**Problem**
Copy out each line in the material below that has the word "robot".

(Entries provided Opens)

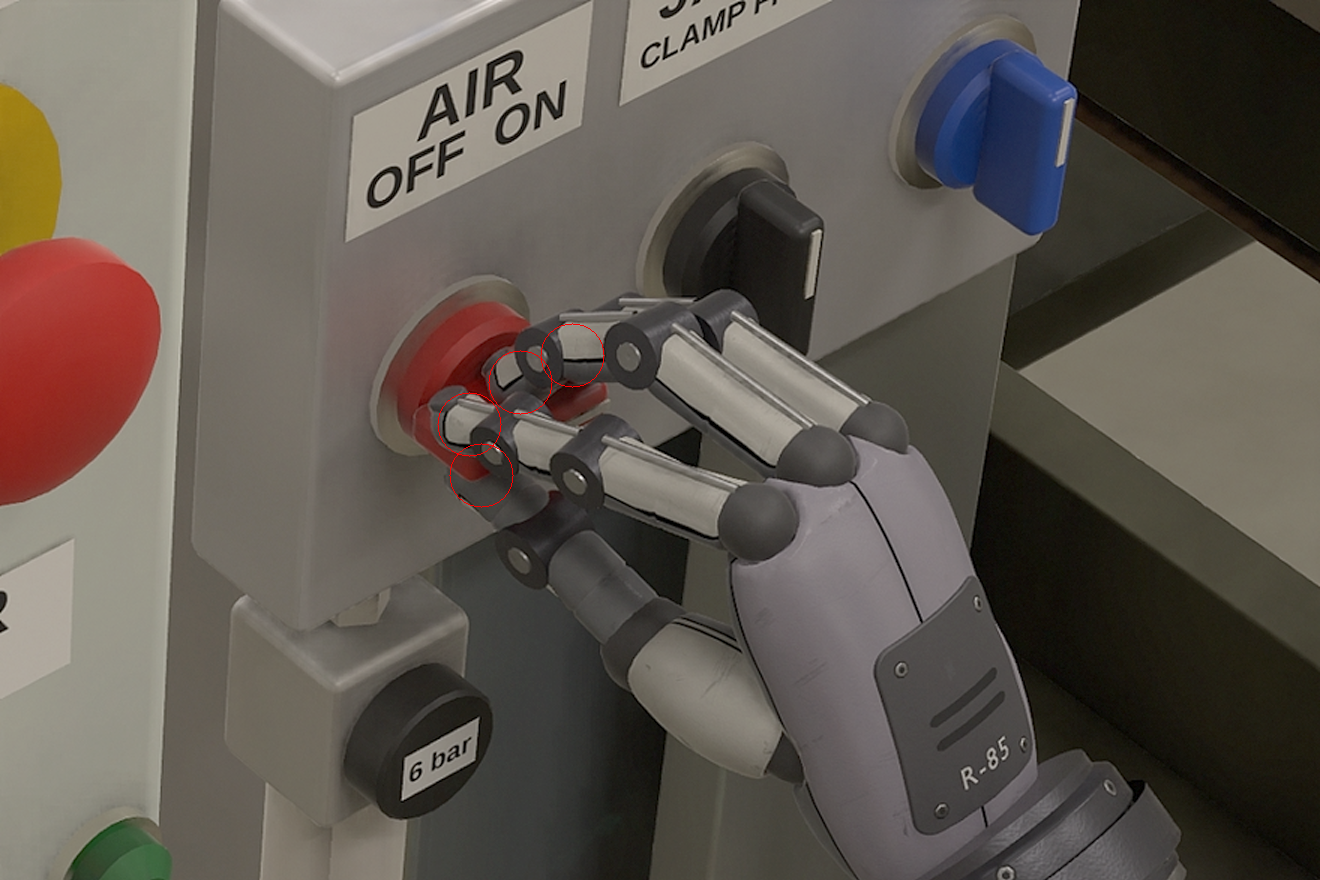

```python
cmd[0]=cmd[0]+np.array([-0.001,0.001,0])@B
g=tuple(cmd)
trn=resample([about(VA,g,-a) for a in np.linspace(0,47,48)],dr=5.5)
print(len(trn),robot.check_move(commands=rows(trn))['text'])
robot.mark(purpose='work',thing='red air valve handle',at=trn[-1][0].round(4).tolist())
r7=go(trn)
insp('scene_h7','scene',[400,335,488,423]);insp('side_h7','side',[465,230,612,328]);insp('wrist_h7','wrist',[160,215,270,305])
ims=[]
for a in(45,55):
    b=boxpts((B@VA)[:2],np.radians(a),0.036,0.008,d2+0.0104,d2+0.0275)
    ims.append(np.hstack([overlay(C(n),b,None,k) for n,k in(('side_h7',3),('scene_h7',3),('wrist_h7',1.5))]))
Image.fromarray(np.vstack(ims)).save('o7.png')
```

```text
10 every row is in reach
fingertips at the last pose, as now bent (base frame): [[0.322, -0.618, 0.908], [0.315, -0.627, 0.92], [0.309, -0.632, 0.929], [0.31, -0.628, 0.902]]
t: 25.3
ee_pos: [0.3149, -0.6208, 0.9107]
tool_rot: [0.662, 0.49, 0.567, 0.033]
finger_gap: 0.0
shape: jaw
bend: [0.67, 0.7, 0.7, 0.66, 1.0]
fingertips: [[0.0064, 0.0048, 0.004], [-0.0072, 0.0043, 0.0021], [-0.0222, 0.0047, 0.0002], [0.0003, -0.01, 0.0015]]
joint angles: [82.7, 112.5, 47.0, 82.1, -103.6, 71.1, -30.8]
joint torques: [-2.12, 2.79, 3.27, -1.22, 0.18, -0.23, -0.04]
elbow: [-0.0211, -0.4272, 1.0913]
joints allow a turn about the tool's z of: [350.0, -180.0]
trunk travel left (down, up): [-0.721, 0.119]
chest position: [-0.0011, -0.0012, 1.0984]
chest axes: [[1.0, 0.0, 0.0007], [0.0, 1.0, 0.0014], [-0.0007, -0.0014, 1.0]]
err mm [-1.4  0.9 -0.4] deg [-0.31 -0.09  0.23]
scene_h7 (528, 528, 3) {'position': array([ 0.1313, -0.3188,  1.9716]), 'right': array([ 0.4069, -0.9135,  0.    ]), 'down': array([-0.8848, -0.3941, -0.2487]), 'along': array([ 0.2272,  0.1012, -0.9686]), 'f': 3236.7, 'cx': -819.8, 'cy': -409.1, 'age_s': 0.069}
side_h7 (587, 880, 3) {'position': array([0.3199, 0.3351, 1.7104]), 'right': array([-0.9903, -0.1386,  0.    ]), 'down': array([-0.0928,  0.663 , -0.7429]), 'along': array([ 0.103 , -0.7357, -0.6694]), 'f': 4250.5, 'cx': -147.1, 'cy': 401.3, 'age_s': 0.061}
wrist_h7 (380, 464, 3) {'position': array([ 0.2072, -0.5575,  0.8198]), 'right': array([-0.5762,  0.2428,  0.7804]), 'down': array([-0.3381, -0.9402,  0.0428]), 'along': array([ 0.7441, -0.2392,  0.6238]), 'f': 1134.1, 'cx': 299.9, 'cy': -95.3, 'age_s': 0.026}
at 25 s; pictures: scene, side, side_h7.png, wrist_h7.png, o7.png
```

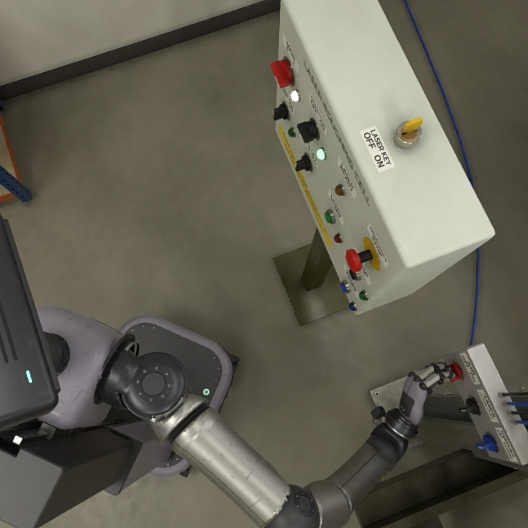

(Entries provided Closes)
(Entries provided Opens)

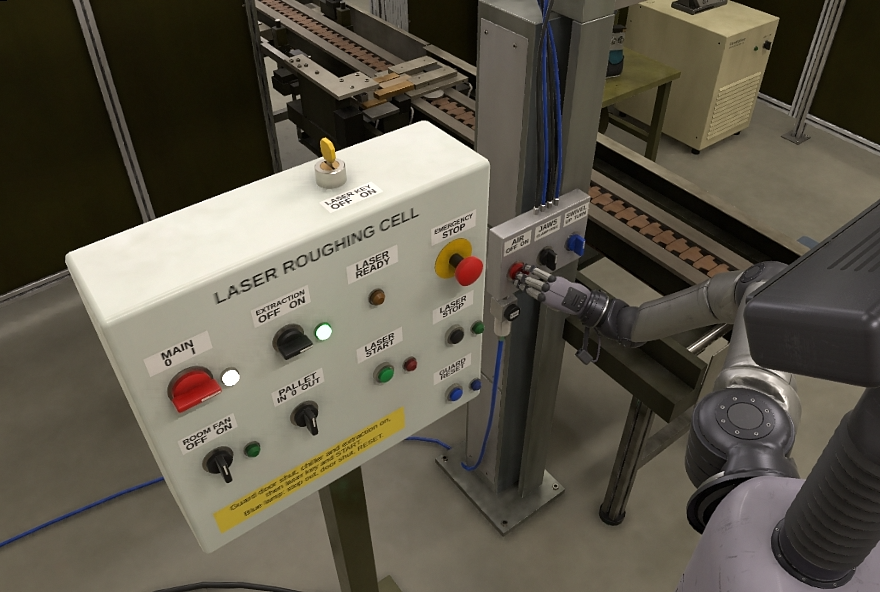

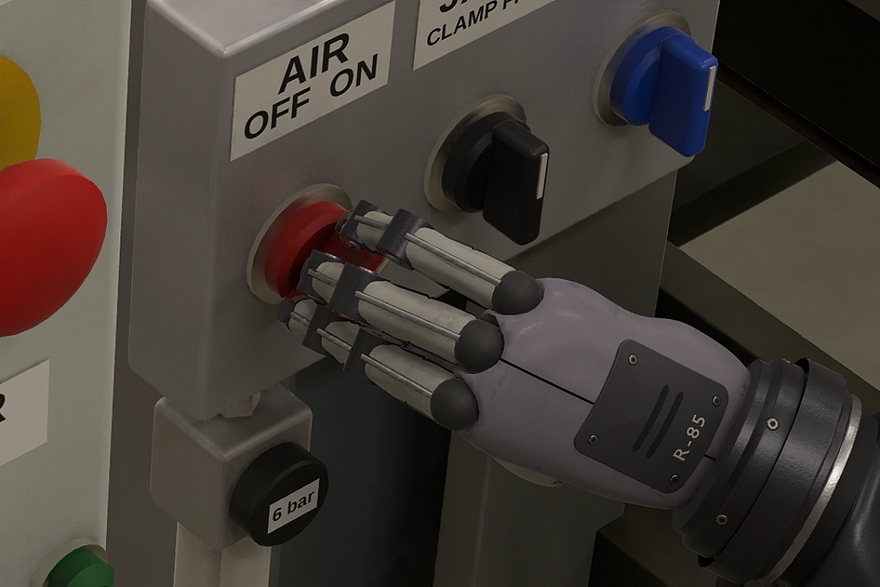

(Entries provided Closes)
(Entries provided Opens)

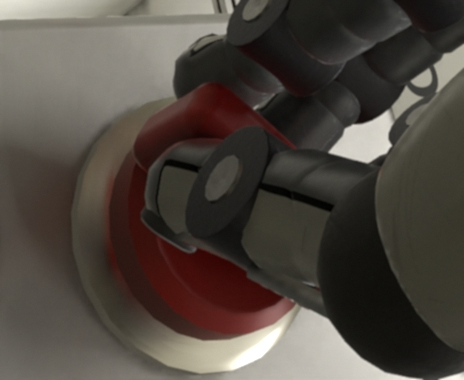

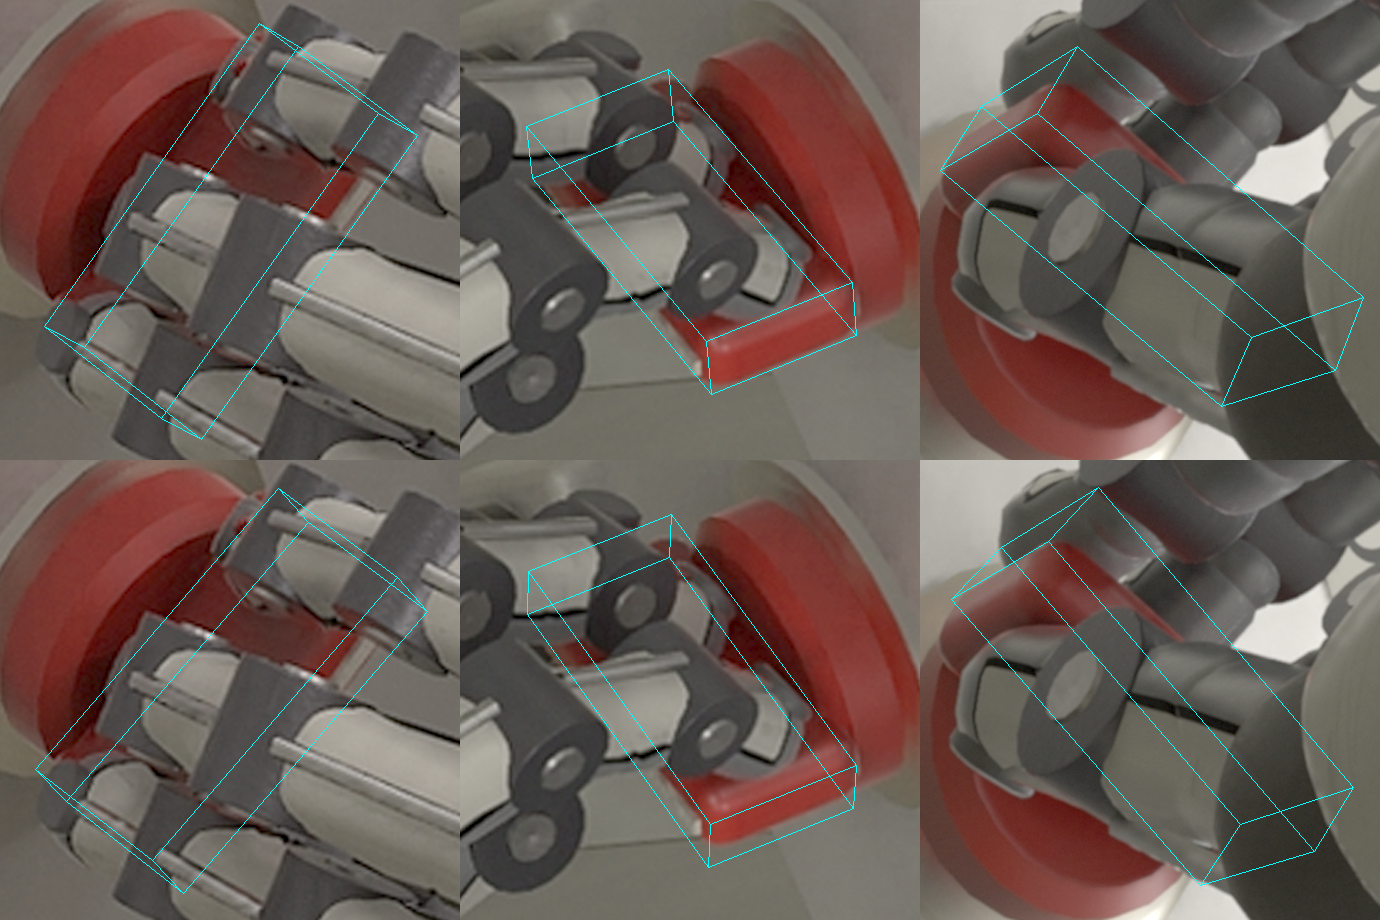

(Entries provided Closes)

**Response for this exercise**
print(len(trn),robot.check_move(commands=rows(trn))['text'])
robot.mark(purpose='work',thing='red air valve handle',at=trn[-1][0].round(4).tolist())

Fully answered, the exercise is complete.